The Genesis of mankind is a foreshadowing of the Crucifixion of Jesus. Think of Genesis 1-3 as the generation and temporary regeneration of the human species called adam-kind in that Adam was not the man’s name but the identity of both the man and woman to differentiate them from the beasts.
Likewise, the Crucifixion of Jesus was again to separate the men from the beasts.
Consider the trees of the Garden. There were two that stood tall in the middle of the Garden — the Tree of Life and the Tree of the Knowledge of Good and Evil.
Well, in the Garden Paradise of Jerusalem stood two trees as well. Jesus, the Tree of Life on Calvary, and the “Judas Tree” with Satan hanging from its limbs in the valley of Gehenna below.
In the beginning, the two most docile “animals” stood under the “Judas Tree” and worshiped Satan as their “lord,” Lucifer (Gen 4:1). At the crucifixion, all the feral “beasts” stood around the “Jesus Tree,” and not only mocked their LORD GOD, but withered His “Tree” in just a few hours as they crucified Him.
Now consider the adami — Adam and Eve: They were generated already domesticated and had dominion over the other species (Gen 1:26). Scripture says that everything was “very good” (Gen 1:31) or literally entirely good.
Both Adam and Eve had only the perfect DNA of God which may have been YY-DNA as is written in my book, On the Origin of Man and the Species.
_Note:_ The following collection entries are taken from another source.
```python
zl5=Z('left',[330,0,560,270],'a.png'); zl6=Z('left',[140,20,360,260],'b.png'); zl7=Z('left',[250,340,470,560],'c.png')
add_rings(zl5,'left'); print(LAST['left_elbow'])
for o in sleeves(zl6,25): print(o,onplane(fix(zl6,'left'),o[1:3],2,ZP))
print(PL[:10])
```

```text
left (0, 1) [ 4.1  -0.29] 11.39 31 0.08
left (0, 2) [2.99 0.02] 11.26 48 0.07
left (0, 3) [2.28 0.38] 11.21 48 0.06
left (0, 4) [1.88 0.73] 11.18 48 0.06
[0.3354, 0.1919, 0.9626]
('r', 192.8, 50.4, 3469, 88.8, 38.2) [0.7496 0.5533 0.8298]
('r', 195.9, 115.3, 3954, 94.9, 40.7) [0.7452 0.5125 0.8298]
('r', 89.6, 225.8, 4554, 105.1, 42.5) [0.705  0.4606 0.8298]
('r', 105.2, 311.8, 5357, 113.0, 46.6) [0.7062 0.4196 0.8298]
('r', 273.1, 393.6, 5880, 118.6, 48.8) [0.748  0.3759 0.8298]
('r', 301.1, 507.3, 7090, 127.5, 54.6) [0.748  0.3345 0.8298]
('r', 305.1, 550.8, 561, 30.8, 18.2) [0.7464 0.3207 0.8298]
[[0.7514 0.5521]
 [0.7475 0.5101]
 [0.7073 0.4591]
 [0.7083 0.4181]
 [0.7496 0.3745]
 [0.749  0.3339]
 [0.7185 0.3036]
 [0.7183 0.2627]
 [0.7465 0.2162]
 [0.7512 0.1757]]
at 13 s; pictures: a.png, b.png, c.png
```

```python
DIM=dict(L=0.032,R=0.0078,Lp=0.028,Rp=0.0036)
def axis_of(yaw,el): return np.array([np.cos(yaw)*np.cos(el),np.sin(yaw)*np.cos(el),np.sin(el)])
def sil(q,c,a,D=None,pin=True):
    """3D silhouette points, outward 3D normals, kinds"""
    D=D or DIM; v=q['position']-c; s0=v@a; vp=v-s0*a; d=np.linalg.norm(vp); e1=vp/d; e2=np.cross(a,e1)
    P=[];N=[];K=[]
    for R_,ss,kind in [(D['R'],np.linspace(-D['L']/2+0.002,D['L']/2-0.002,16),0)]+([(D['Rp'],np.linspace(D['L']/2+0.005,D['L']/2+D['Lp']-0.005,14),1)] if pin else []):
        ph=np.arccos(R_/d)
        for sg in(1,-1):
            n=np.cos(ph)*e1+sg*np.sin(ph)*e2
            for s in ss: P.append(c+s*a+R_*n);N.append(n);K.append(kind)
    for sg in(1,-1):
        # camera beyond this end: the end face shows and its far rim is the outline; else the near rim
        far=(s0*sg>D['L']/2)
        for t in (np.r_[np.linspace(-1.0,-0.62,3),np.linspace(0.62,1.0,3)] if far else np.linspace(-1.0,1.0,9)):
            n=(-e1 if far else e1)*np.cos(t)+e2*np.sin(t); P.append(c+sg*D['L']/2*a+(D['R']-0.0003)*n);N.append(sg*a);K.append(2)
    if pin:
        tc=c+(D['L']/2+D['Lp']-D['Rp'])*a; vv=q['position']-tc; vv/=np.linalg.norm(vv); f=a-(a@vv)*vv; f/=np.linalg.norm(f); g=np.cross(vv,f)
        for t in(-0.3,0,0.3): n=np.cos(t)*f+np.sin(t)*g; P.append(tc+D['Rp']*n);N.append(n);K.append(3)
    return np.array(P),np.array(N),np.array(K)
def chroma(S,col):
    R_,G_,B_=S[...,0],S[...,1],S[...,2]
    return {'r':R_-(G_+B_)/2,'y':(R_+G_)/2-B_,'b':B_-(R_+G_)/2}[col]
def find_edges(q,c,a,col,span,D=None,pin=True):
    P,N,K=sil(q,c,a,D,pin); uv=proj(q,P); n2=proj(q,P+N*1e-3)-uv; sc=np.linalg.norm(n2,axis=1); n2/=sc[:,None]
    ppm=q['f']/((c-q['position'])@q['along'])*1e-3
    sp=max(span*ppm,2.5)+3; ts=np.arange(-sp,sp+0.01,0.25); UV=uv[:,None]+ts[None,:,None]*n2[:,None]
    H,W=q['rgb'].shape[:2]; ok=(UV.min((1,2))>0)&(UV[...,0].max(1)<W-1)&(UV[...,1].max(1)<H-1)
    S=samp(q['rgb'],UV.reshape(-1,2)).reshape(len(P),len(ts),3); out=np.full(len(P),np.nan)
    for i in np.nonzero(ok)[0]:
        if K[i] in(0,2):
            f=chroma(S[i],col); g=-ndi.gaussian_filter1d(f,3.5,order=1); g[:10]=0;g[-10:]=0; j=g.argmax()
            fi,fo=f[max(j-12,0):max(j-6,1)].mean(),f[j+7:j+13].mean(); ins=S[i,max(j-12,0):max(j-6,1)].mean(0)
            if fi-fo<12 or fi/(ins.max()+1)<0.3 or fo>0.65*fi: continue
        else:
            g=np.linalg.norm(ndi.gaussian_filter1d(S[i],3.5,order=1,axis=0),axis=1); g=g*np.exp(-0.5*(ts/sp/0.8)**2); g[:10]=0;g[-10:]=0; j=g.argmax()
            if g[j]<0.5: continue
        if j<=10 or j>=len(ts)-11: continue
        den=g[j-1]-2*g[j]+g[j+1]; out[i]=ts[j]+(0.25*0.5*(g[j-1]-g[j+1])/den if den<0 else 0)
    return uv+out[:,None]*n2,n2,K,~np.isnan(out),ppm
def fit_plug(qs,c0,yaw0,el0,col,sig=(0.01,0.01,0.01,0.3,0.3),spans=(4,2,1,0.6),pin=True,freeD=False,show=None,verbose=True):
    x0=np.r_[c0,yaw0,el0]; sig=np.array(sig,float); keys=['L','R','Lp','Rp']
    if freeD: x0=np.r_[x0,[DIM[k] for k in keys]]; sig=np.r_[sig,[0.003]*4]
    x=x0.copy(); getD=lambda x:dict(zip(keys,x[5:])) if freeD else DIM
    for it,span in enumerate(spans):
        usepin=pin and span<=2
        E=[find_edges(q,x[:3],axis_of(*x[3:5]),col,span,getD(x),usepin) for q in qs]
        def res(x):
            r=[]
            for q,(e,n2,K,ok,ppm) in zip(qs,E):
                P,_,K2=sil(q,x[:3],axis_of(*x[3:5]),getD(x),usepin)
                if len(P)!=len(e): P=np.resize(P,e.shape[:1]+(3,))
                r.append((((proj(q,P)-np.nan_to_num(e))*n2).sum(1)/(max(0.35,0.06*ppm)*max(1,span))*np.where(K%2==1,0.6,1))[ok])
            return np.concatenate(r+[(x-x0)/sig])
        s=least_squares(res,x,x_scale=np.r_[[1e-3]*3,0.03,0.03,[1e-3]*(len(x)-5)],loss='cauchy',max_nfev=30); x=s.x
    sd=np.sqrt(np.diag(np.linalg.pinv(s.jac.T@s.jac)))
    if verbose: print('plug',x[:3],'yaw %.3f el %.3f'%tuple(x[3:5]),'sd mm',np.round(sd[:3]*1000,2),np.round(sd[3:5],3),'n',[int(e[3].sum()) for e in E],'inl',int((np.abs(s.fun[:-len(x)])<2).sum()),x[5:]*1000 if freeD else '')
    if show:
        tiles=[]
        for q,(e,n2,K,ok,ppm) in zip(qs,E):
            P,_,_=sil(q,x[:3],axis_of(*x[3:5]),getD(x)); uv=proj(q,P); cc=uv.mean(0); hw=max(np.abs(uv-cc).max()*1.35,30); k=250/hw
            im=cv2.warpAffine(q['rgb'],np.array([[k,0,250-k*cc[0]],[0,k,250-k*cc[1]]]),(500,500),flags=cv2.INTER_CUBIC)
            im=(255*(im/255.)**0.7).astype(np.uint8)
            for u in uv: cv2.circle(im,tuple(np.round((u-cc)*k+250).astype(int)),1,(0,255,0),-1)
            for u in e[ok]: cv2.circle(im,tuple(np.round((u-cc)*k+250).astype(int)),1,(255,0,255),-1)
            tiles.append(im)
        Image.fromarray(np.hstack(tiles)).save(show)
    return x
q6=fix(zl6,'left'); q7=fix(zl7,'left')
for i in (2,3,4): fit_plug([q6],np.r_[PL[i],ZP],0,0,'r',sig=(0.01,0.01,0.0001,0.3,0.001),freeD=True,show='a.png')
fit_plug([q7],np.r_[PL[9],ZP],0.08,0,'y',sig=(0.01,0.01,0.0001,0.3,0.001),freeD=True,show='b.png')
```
Subsequent After sinning, somehow the blood of the human species made them more like the beasts over which they lost dominion, and Lucifer gained dominance over man and beast. In other words, Adam relinquished his duties to Lucifer!
Thus, Genesis chapter three is about defiled blood. By apostolic times, there is found a similar situation, “Unto the pure all things are pure: but unto them that are defiled, and unbelieving is nothing pure; but even their mind and conscience is defiled” (Tit 1:15). Sin defiled the human species until all have sinned and have been defiled by the Wicked One, Lucifer.
After Eve was defiled by Lucifer, and perhaps Adam as well, God covered them with grace with the skins of slaughtered lambs (Gen 3:21). The Word, Jesus, had crucified the most innocent of all the species to cover the sin of mankind… all of mankind! Man finally saw death for the first time and would finally understand it.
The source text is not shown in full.